The current crisis can be overcome only by developing a sense 
of common purpose. Such issues as proliferation of weapons of mass destruction, 
energy and the environment demand strengthened political ties 
between China and the United States. 

This generation of leaders has the opportunity to shape trans-Pacific relations 
into a design for a common destiny, much as was done 
with trans-Atlantic relations in the immediate postwar period - except 
that the challenges now are more political and economic than military. 

Such a vision must embrace as well such countries as Japan, Korea, India, 
Indonesia, Australia and New Zealand, whether as part of trans-Pacific structures 
or, in regional arrangements, dealing with special subjects as energy, 
proliferation and the environment. 

The complexity of the emerging world requires from America 
a more historical approach than the insistence that every problem has 
a final solution expressible in programs with specific time limits not 
infrequently geared to our political process. 

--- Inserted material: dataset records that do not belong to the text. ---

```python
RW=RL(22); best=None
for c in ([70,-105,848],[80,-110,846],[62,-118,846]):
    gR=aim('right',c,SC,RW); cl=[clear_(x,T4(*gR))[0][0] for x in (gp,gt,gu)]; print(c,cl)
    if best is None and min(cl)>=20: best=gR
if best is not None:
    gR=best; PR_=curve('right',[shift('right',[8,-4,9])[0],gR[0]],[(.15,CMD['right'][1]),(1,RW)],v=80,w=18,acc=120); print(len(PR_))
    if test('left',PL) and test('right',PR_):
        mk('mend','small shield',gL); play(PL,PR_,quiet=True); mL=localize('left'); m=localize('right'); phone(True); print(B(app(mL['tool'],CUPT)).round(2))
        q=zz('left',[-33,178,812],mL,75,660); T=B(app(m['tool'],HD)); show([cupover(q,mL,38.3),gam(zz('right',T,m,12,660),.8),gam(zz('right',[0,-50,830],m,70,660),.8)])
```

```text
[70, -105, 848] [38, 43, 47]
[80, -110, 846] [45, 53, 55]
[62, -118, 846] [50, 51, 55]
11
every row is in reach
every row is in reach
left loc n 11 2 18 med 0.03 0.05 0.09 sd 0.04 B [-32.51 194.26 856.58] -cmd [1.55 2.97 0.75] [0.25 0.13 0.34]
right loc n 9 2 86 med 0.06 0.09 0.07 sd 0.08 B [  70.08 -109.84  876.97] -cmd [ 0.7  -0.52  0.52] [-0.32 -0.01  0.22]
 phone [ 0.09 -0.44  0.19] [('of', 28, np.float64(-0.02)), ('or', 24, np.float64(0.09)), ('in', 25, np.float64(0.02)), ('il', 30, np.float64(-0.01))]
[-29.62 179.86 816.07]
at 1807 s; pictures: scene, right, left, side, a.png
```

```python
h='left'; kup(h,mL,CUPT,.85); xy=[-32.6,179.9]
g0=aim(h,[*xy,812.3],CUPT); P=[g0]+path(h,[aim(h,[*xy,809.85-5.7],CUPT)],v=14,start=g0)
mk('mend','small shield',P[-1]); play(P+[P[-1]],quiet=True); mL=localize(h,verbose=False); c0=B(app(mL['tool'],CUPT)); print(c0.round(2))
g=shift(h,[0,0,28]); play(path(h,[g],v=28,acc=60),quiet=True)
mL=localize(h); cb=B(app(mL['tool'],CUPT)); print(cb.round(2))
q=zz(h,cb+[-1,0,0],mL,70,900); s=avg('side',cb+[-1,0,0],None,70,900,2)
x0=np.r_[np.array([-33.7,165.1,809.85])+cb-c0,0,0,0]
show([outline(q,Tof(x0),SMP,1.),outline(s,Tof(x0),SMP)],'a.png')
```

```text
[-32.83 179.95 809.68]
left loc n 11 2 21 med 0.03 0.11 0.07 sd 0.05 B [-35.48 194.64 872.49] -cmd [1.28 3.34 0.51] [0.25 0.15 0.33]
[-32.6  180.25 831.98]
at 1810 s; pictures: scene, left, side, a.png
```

We must learn to operate within the attainable and be prepared 
to pursue ultimate ends by the accumulation of nuance. 

An international order can be permanent only if its participants have 
a share not only in building but also in securing it. 
In this manner, America and its potential partners have a unique opportunity 
to transform a moment of crisis into a vision of hope. 

Henry A. Kissinger was secretary of State from 1973 to 1977. 
Distributed by Tribune Media Services.